Place the code in the file named upload.php


$target_path = "uploads/";

$target_path = $target_path . basename( $_FILES['uploadedfile']['name']);

if(move_uploaded_file($_FILES['uploadedfile']['tmp_name'], $target_path)) {
    echo "The file ".  basename( $_FILES['uploadedfile']['name']).
    " has been uploaded";
} else{
    echo "There was an error uploading the file, please try again!";
}

Client side code that is used to send file to a server. please include the following code in our client program.


private void doFileUpload(){

  HttpURLConnection conn = null;
  DataOutputStream dos = null;
  DataInputStream inStream = null;

 // The full path of filename which is to be uploaded to server
  String exsistingFileName = "test.mp3";
 
  String lineEnd = "\r\n";
  String twoHyphens = "--";
  String boundary =  "*****";


  int bytesRead, bytesAvailable, bufferSize;

  byte[] buffer;

  int maxBufferSize = 1*1024*1024;


  String responseFromServer = "";

  //Server path to the upload.php
  String urlString = "http://xxx.xxx.xxx.xxx/upload.php";


  try
  {
   //------------------ CLIENT REQUEST

  FileInputStream fileInputStream = new FileInputStream(new File(exsistingFileName) );

   // open a URL connection to the Servlet

   URL url = new URL(urlString);


   // Open a HTTP connection to the URL

   conn = (HttpURLConnection) url.openConnection();

   // Allow Inputs
   conn.setDoInput(true);

   // Allow Outputs
   conn.setDoOutput(true);

   // Don't use a cached copy.
   conn.setUseCaches(false);

   // Use a post method.
   conn.setRequestMethod("POST");

   conn.setRequestProperty("Connection", "Keep-Alive");

   conn.setRequestProperty("Content-Type", "multipart/form-data;boundary="+boundary);

   dos = new DataOutputStream( conn.getOutputStream() );

   dos.writeBytes(twoHyphens + boundary + lineEnd);
   dos.writeBytes("Content-Disposition: form-data; name=\"uploadedfile\";filename=\"" + exsistingFileName +"\"" + lineEnd);
   dos.writeBytes(lineEnd);

   System.out.println("Headers are written");

   // create a buffer of maximum size

   bytesAvailable = fileInputStream.available();
   bufferSize = Math.min(bytesAvailable, maxBufferSize);
   buffer = new byte[bufferSize];

   // read file and write it into form...

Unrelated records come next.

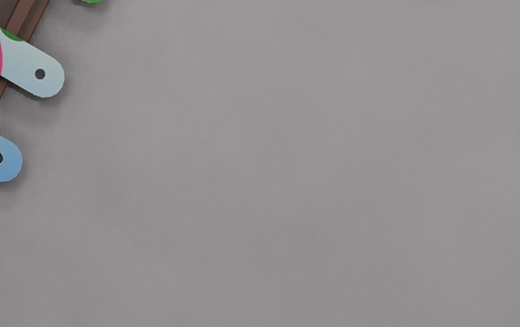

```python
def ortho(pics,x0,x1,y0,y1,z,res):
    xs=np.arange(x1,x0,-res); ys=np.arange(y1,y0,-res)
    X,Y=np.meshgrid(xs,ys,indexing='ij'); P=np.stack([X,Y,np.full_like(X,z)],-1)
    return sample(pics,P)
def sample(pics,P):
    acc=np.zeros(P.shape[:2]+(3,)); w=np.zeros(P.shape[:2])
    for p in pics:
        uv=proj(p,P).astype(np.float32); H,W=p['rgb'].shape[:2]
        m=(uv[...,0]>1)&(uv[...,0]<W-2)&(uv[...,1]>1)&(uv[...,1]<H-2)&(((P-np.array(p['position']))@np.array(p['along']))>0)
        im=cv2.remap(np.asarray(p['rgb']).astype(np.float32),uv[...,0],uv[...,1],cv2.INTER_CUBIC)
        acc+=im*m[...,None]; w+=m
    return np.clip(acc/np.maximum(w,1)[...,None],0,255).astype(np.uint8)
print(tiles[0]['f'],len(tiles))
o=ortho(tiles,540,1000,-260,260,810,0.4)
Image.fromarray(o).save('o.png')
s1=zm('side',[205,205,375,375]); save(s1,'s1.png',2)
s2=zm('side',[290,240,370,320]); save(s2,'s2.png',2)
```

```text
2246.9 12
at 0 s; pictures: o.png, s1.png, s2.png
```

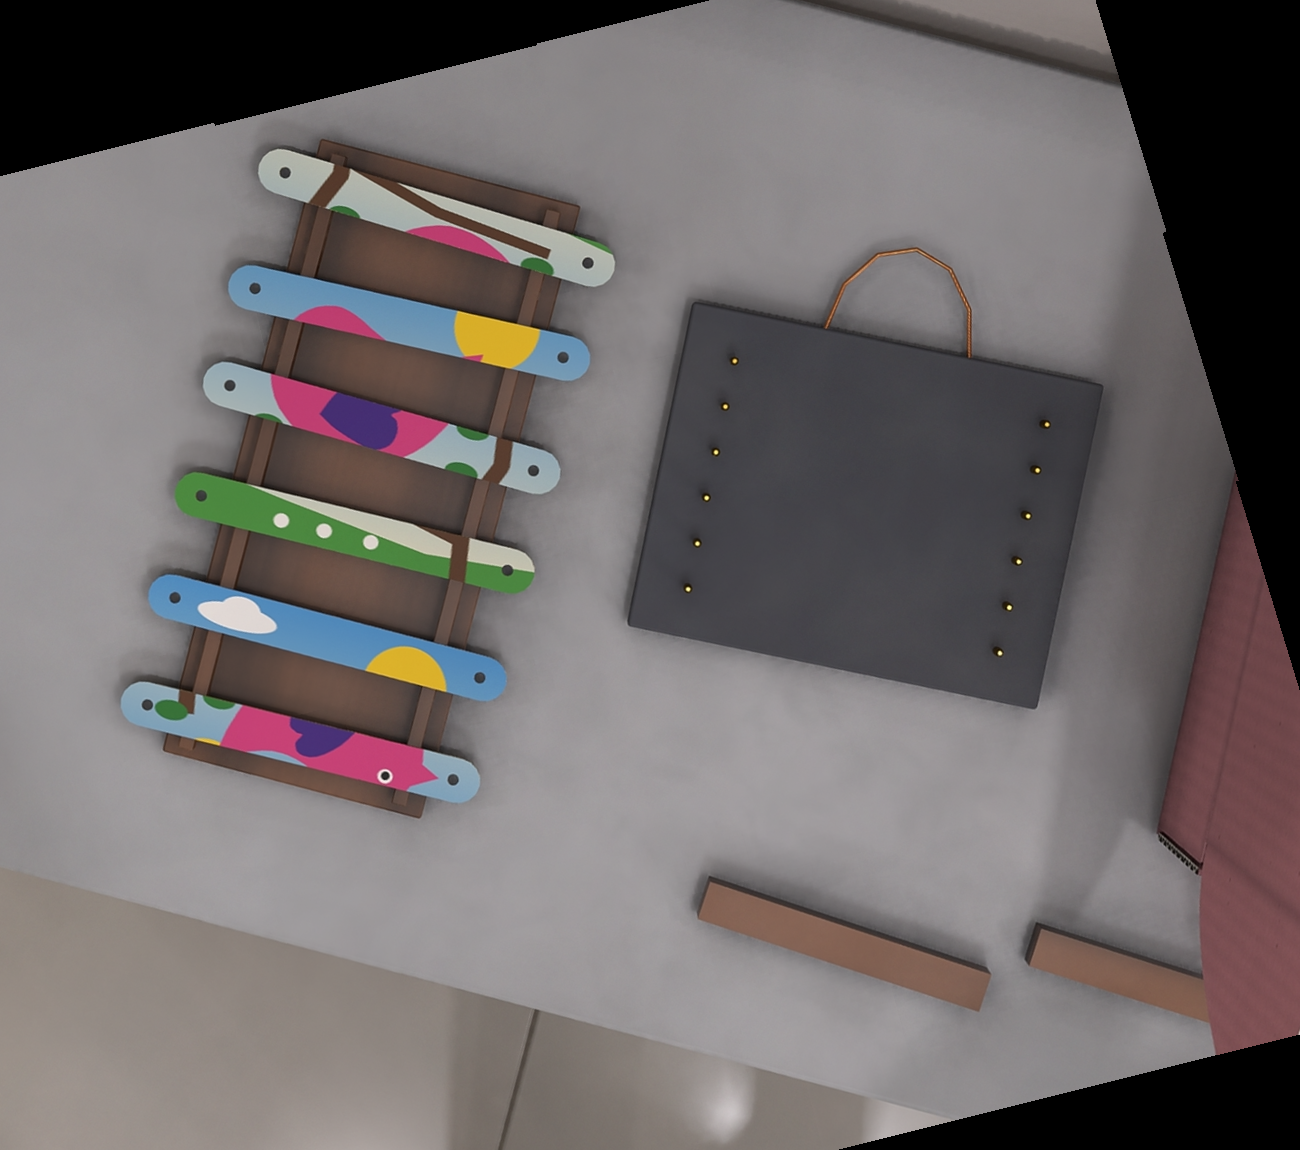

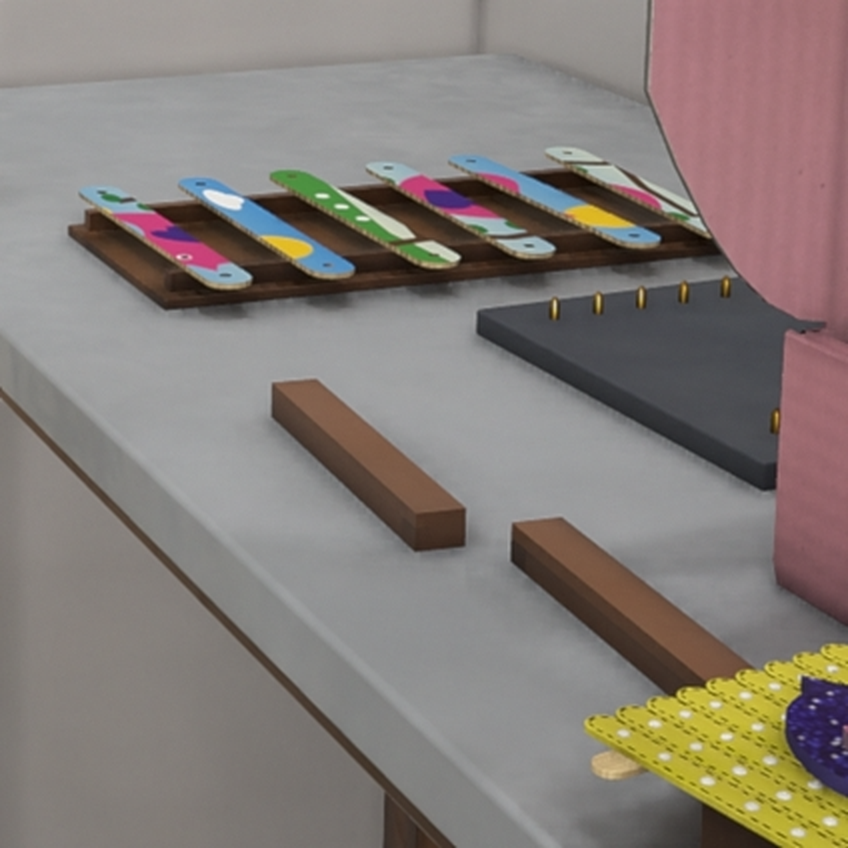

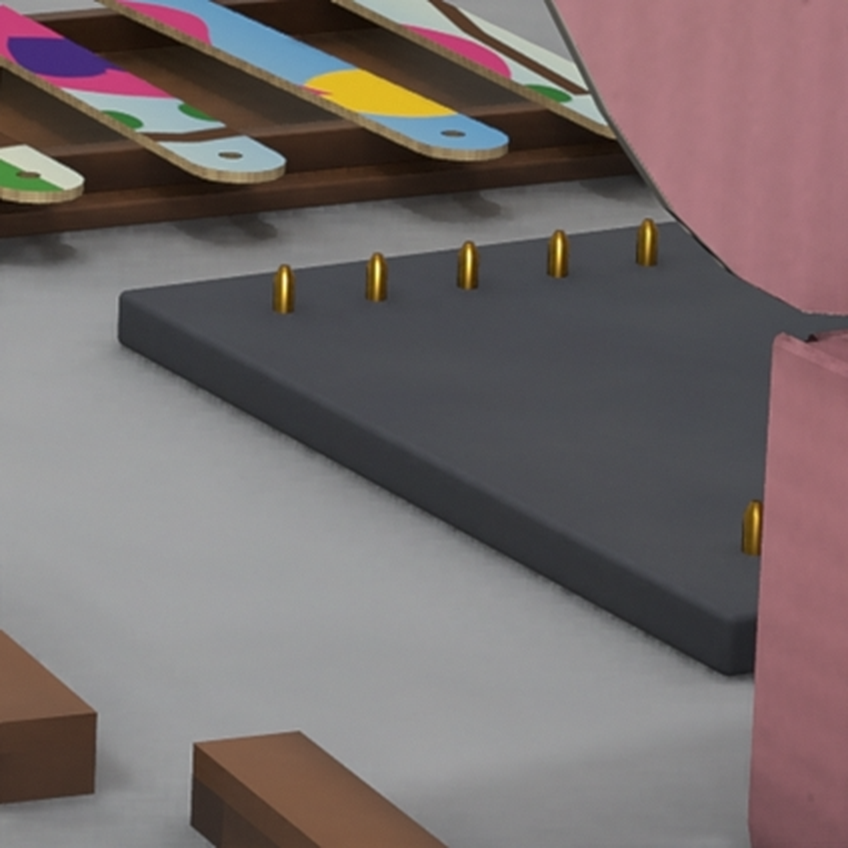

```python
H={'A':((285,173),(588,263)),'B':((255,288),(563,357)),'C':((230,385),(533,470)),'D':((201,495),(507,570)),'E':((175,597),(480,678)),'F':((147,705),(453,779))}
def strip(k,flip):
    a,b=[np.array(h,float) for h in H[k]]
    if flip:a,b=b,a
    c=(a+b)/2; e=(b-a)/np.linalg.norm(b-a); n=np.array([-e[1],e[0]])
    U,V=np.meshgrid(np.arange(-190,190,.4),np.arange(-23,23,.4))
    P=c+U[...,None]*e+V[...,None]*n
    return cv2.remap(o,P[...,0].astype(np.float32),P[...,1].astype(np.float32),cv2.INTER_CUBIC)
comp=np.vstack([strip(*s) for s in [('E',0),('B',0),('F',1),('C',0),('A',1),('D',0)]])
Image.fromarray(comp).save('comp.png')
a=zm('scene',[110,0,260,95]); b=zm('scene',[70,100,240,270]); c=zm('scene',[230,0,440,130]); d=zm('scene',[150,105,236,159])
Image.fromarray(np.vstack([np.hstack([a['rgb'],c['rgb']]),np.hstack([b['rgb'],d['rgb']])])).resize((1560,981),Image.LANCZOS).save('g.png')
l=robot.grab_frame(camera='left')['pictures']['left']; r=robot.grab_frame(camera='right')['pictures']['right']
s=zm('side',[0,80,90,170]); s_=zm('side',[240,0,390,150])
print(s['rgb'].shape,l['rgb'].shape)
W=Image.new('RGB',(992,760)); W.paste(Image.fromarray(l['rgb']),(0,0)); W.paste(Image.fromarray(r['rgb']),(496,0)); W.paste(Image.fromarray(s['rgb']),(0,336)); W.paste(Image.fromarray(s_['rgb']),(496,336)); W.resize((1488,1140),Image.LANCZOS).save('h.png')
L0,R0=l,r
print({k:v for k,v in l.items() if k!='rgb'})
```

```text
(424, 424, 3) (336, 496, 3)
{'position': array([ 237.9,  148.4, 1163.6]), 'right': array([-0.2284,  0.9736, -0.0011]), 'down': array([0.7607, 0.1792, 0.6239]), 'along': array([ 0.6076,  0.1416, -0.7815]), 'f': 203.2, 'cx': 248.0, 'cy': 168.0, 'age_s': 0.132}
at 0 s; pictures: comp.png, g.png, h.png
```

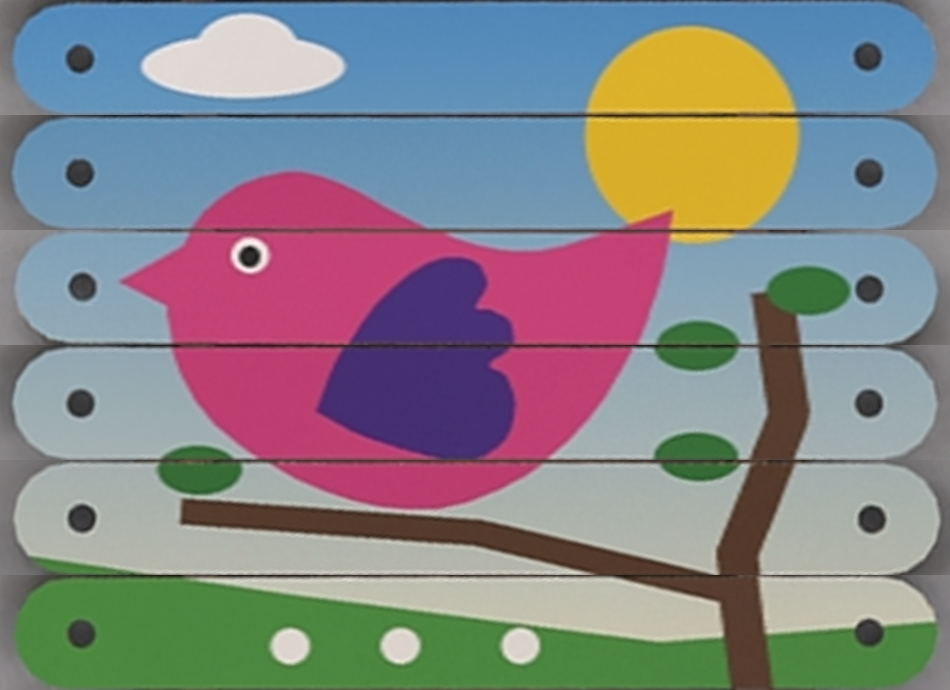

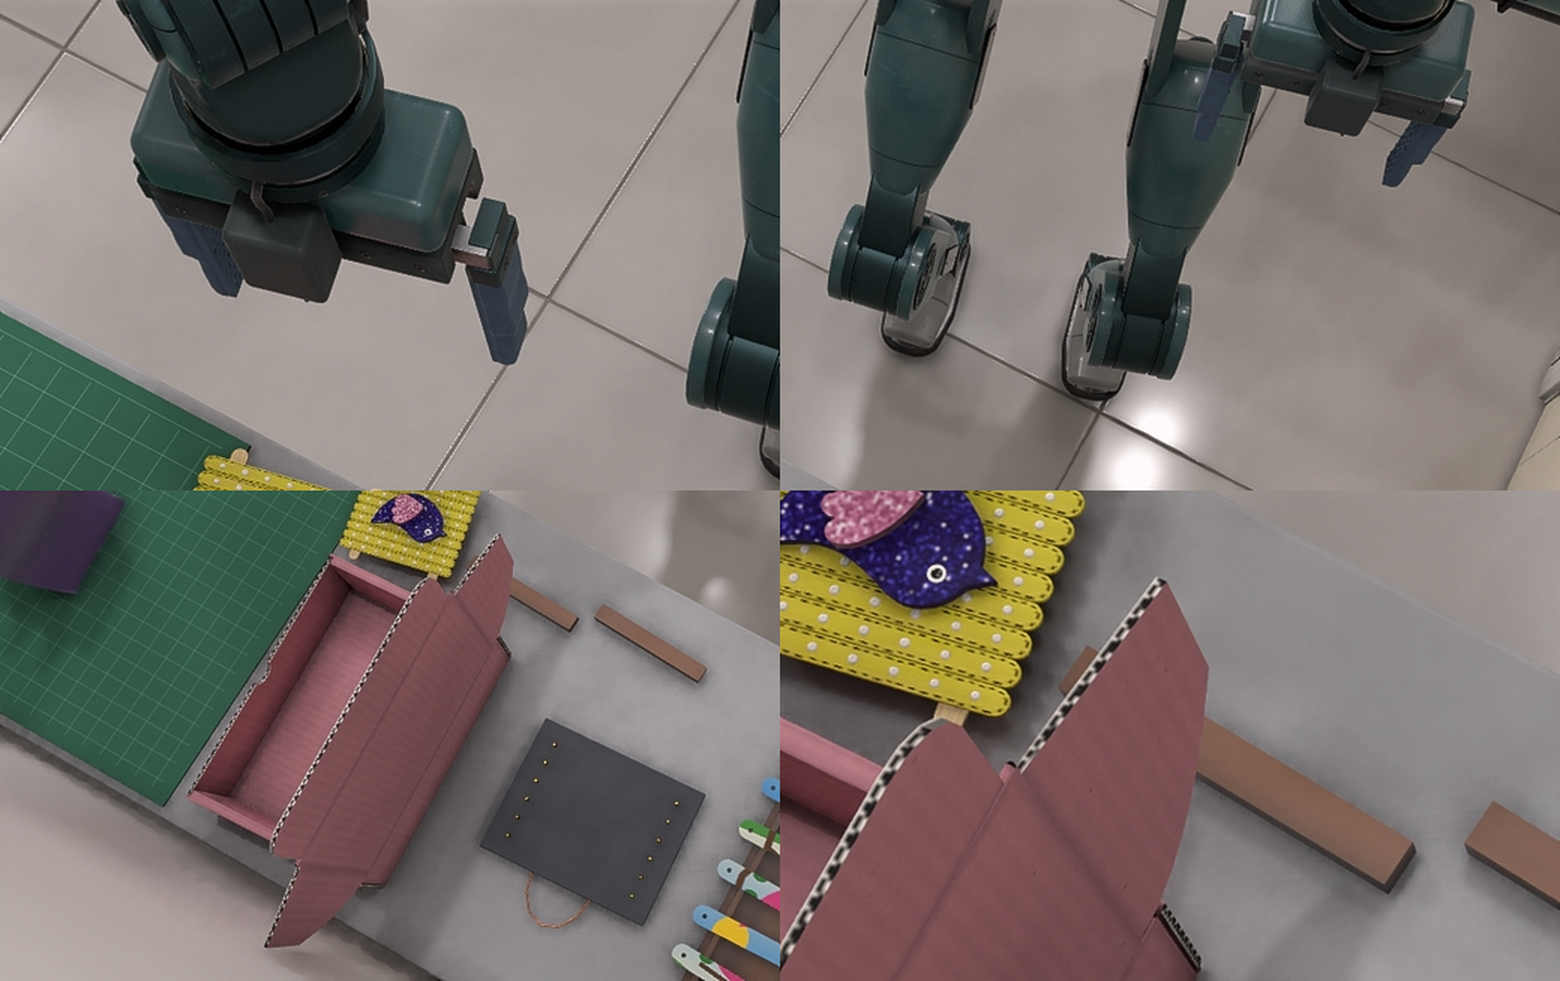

   bytesRead = fileInputStream.read(buffer, 0, bufferSize);

   while (bytesRead > 0)
   {
    dos.write(buffer, 0, bufferSize);
    bytesAvailable = fileInputStream.available();
    bufferSize = Math.min(bytesAvailable, maxBufferSize);
    bytesRead = fileInputStream.read(buffer, 0, bufferSize);
   }

   // send multipart form data necesssary after file data...

   dos.writeBytes(lineEnd);
   dos.writeBytes(twoHyphens + boundary + twoHyphens + lineEnd);

   // close streams
   System.out.println("File is written");
   fileInputStream.close();
   dos.flush();
   dos.close();


  }
  catch (MalformedURLException ex)
  {
      System.out.println(ex.toString());
  }

  catch (IOException ioe)
  {
      System.out.println(ioe.toString());
  }


  //------------------ read the SERVER RESPONSE


  try {
        inStream = new DataInputStream ( conn.getInputStream() );
        String str;
      
        while (( str = inStream.readLine()) != null)
        {
            //the str contains the server response   
         System.out.println("Server Response"+str);
        }
        inStream.close();   
  }
  catch (IOException ioex){
       System.out.println(ioe.toString());
  }

}

If the file is sucessfully uploaded the response will be

The file test.mp3 has been uploaded.

otherwise the response will be

There was an error uploading the file, please try again!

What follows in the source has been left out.